“How would United States banks hold up through the European debt crisis?”
CNBC reports that this question prompted the Federal Reserve to conduct stress tests last year. The outcome didn't seem so bad back then, but it's quite a different ballgame now.
“At the time, the results made us a bit relieved; our focus was on Ireland and Greece,” a Fed insider told CNBC.
Spain and Portugal were also starting to show signs of trouble, but this wasn't too concerning either because U.S. banks didn't appear to have too much exposure to those countries.
But the sentiment was “if Italy goes, God help us all,” the Fed insider said.
Now, the question is no longer a hypothetical thinking exercise at the Fed nor is the problem contained to Ireland, Greece, Portugal, and Spain. Economic concerns have reached a point where the European Central Bank has found it necessary to step in and buy Italian and Spanish bonds.
The New York Times says the plunge in American bank stocks are evidence of growing concern about the effects European debt could have on U.S. banks, The New York Times reports.
“Bank of America dropped almost 11 percent. Citigroup sank 10.5 percent. Goldman Sachs fell 10 percent, while Morgan Stanley was down 9.7 percent,” the paper reported.
Investors could possibly be consoled if they were told that the problems in Europe may be spreading across that continent but are not so contagious as to travel across the Atlantic.

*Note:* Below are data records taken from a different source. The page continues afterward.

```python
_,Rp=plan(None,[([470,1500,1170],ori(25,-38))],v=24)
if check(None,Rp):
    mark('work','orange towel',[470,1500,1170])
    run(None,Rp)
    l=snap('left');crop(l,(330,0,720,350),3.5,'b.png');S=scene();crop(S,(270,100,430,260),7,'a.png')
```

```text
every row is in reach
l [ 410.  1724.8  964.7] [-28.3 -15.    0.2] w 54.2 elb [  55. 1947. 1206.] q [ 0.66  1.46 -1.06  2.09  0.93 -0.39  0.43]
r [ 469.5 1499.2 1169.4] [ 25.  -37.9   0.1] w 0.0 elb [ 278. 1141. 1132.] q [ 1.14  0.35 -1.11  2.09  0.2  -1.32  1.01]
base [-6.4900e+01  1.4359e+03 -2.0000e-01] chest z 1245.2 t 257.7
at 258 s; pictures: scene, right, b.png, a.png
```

However, that type of assurance is currently unavailable, even from the Fed.
According to CNBC, there are at least two obstacles preventing a determination of the effects on U.S. banks. The first, and probably easiest to overcome, is that the Fed and SEC haven’t required banks to make detailed disclosures about their exposure to European debt.

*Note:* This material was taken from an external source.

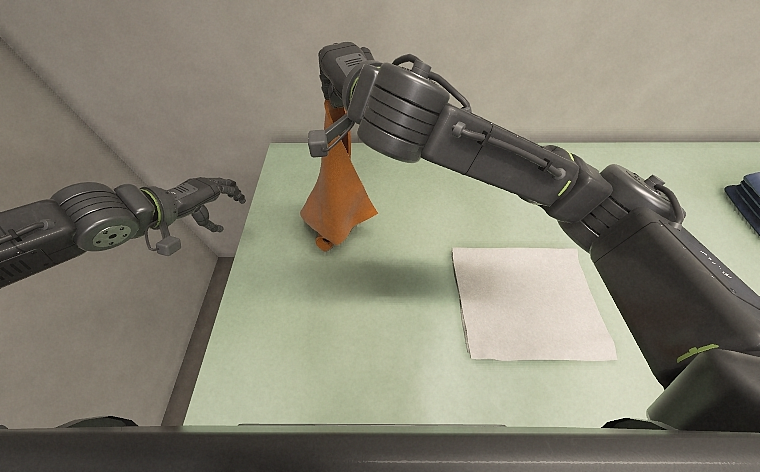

The second, and far more complex, obstacle is the lack of reliability on the results even if that information was available.
“Prior to the financial crisis of 2008, the Fed couldn't really do this type of analysis,” CNBC reports.
Now that they have the tools, “the biggest problem is whether the data truly reflects all the risks. That continues to be a matter of intense debate within the central bank. Given the complexity of the trading arrangements within the global financial system, it’s far from clear that the banks have a handle on their own exposures.”
“The European situation is back and isn’t going away,” Alex Roever, the head of short-term fixed income at JPMorgan Chase told the New York Times.
“If the European debt crisis spread to Italy, it could cause another global financial catastrophe,” says CNBC. “Only this time, global regulators might have fewer weapons to combat it.”